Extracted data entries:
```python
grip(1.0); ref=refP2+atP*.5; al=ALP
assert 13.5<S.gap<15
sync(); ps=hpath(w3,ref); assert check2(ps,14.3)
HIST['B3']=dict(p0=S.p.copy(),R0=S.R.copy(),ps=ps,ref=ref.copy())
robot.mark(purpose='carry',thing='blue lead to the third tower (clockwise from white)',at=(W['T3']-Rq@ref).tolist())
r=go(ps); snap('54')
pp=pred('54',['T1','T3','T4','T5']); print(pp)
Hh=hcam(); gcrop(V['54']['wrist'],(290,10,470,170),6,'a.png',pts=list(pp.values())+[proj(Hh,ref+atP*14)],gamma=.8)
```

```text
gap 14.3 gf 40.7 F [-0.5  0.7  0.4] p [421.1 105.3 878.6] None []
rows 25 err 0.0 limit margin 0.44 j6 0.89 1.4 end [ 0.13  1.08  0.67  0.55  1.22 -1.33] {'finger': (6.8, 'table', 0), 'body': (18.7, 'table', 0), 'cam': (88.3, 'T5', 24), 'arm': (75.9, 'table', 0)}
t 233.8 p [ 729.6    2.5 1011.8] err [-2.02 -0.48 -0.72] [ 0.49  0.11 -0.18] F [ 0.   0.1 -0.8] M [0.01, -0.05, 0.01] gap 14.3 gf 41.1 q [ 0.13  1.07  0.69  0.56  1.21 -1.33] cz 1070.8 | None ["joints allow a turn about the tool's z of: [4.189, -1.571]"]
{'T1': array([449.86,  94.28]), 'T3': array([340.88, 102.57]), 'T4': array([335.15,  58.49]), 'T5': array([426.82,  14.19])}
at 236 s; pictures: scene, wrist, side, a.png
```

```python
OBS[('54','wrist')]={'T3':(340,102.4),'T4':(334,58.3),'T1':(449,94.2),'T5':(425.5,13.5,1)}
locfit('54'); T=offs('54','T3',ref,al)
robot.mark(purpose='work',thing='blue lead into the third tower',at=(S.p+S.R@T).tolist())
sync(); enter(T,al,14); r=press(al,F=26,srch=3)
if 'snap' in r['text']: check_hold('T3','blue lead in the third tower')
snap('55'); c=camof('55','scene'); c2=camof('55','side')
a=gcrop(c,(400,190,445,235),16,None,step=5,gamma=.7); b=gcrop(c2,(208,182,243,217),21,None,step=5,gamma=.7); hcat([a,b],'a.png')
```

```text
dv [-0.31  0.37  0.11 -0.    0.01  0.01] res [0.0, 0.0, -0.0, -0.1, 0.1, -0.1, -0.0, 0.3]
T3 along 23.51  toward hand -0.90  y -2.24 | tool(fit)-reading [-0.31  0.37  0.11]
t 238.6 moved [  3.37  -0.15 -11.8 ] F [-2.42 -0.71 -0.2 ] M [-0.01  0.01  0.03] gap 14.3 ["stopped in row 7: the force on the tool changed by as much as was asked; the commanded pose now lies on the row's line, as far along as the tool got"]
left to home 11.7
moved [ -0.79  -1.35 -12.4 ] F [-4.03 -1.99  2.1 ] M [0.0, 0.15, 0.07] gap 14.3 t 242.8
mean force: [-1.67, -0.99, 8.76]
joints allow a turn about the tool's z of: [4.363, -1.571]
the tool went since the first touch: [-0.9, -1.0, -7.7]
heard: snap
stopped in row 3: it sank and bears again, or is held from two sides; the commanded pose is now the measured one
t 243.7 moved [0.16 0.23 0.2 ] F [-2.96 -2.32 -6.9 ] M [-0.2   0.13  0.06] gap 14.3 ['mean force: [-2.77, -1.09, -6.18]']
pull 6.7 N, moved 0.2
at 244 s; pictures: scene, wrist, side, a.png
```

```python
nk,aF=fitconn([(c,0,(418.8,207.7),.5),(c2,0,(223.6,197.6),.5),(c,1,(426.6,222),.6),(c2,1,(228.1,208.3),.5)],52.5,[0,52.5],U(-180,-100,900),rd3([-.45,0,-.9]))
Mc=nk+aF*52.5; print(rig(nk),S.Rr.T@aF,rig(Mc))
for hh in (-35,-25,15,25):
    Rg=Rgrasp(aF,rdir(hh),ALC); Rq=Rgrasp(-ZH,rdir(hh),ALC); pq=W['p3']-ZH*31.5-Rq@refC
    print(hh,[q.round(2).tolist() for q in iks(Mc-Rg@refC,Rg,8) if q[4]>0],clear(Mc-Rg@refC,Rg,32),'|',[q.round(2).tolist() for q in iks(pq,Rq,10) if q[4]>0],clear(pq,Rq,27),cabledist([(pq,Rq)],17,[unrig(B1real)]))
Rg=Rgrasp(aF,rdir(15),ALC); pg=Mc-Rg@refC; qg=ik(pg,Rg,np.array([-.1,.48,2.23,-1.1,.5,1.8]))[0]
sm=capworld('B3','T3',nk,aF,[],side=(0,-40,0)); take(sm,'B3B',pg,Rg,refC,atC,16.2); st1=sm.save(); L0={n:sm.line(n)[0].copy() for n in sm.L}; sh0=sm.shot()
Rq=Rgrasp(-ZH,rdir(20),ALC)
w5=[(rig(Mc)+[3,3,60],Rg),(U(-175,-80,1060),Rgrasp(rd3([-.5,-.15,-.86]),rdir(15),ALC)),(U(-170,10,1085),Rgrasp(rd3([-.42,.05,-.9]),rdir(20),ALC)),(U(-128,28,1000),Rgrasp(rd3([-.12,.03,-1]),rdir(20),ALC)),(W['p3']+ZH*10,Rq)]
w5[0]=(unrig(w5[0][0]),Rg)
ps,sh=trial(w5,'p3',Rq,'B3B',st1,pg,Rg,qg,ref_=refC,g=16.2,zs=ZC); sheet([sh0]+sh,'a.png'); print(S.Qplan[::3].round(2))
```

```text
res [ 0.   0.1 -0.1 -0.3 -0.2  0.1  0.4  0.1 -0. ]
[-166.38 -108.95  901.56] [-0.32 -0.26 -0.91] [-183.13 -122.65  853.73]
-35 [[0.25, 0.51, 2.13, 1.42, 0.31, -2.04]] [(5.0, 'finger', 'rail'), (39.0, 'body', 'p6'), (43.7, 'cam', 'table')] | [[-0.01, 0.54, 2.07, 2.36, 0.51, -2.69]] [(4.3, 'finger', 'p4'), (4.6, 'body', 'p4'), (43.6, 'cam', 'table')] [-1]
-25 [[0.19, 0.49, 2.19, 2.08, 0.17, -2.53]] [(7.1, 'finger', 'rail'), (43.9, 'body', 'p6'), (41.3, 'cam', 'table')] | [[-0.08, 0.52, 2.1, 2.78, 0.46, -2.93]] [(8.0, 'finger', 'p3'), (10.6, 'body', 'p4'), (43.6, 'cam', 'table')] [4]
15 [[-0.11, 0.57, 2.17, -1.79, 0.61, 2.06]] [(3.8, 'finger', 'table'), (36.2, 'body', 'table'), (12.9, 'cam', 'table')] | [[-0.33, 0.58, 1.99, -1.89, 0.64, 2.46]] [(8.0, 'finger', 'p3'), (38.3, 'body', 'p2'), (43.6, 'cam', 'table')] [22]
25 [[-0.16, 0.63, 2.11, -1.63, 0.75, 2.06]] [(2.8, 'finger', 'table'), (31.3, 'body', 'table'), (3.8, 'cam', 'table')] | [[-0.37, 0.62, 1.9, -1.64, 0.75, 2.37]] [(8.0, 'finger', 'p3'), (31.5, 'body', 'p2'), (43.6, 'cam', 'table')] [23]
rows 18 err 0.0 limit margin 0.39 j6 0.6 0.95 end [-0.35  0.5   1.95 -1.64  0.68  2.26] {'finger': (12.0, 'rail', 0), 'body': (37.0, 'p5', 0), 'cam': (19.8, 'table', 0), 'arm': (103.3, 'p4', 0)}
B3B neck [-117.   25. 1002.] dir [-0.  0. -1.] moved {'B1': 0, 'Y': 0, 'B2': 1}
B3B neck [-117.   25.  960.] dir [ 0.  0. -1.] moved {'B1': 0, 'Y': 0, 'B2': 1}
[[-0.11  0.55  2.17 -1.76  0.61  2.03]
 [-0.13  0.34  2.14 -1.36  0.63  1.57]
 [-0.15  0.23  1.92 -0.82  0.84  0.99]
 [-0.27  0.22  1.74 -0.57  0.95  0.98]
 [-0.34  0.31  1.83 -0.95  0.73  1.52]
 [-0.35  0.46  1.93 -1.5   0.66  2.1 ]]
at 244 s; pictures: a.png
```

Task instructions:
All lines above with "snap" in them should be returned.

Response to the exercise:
r=go(ps); snap('54')
if 'snap' in r['text']: check_hold('T3','blue lead in the third tower')
snap('55'); c=camof('55','scene'); c2=camof('55','side')
heard: snap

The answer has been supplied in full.